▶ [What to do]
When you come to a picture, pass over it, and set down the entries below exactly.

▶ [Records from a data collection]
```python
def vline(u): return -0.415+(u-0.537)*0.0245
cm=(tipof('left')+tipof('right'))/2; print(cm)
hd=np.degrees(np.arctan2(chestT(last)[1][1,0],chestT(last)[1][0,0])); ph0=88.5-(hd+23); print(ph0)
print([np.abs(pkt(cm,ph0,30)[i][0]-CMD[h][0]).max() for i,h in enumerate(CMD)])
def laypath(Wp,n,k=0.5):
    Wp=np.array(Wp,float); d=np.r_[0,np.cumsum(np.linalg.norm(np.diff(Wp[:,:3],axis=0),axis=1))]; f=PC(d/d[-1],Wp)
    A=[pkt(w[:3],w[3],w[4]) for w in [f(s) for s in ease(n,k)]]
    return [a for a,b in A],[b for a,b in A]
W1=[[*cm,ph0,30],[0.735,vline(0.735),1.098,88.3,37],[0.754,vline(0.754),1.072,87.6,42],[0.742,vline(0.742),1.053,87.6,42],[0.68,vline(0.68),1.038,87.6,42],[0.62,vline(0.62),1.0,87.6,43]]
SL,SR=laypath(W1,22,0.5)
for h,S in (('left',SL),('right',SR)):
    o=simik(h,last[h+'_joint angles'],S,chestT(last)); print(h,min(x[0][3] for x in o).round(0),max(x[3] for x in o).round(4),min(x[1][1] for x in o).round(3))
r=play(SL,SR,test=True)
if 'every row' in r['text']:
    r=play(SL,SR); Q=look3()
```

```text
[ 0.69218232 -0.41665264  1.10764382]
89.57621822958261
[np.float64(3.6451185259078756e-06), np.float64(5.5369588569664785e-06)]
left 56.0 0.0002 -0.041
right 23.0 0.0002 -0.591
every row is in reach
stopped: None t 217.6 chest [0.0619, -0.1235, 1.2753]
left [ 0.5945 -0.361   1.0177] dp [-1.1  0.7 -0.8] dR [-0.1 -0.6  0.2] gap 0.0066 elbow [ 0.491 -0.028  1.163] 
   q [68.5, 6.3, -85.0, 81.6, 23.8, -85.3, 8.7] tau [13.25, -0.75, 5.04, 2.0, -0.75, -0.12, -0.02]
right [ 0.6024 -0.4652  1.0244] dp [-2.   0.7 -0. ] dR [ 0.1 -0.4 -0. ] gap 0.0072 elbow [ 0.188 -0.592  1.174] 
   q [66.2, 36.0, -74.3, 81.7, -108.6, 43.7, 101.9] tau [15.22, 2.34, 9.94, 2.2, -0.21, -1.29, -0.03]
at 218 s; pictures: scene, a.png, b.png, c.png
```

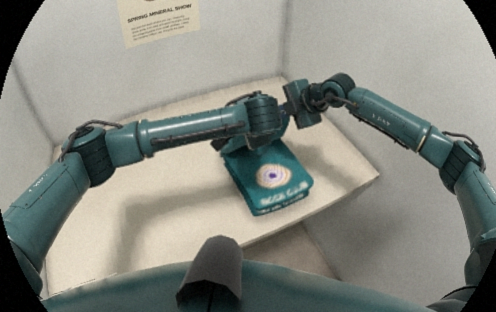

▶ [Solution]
```python
def vline(u): return -0.415+(u-0.537)*0.0245
cm=(tipof('left')+tipof('right'))/2; print(cm)
hd=np.degrees(np.arctan2(chestT(last)[1][1,0],chestT(last)[1][0,0])); ph0=88.5-(hd+23); print(ph0)
print([np.abs(pkt(cm,ph0,30)[i][0]-CMD[h][0]).max() for i,h in enumerate(CMD)])
def laypath(Wp,n,k=0.5):
    Wp=np.array(Wp,float); d=np.r_[0,np.cumsum(np.linalg.norm(np.diff(Wp[:,:3],axis=0),axis=1))]; f=PC(d/d[-1],Wp)
    A=[pkt(w[:3],w[3],w[4]) for w in [f(s) for s in ease(n,k)]]
    return [a for a,b in A],[b for a,b in A]
W1=[[*cm,ph0,30],[0.735,vline(0.735),1.098,88.3,37],[0.754,vline(0.754),1.072,87.6,42],[0.742,vline(0.742),1.053,87.6,42],[0.68,vline(0.68),1.038,87.6,42],[0.62,vline(0.62),1.0,87.6,43]]
SL,SR=laypath(W1,22,0.5)
for h,S in (('left',SL),('right',SR)):
    o=simik(h,last[h+'_joint angles'],S,chestT(last)); print(h,min(x[0][3] for x in o).round(0),max(x[3] for x in o).round(4),min(x[1][1] for x in o).round(3))
r=play(SL,SR,test=True)
if 'every row' in r['text']:
    r=play(SL,SR); Q=look3()
```

```text
[ 0.69218232 -0.41665264  1.10764382]
89.57621822958261
[np.float64(3.6451185259078756e-06), np.float64(5.5369588569664785e-06)]
left 56.0 0.0002 -0.041
right 23.0 0.0002 -0.591
every row is in reach
stopped: None t 217.6 chest [0.0619, -0.1235, 1.2753]
left [ 0.5945 -0.361   1.0177] dp [-1.1  0.7 -0.8] dR [-0.1 -0.6  0.2] gap 0.0066 elbow [ 0.491 -0.028  1.163] 
   q [68.5, 6.3, -85.0, 81.6, 23.8, -85.3, 8.7] tau [13.25, -0.75, 5.04, 2.0, -0.75, -0.12, -0.02]
right [ 0.6024 -0.4652  1.0244] dp [-2.   0.7 -0. ] dR [ 0.1 -0.4 -0. ] gap 0.0072 elbow [ 0.188 -0.592  1.174] 
   q [66.2, 36.0, -74.3, 81.7, -108.6, 43.7, 101.9] tau [15.22, 2.34, 9.94, 2.2, -0.21, -1.29, -0.03]
at 218 s; pictures: scene, a.png, b.png, c.png
```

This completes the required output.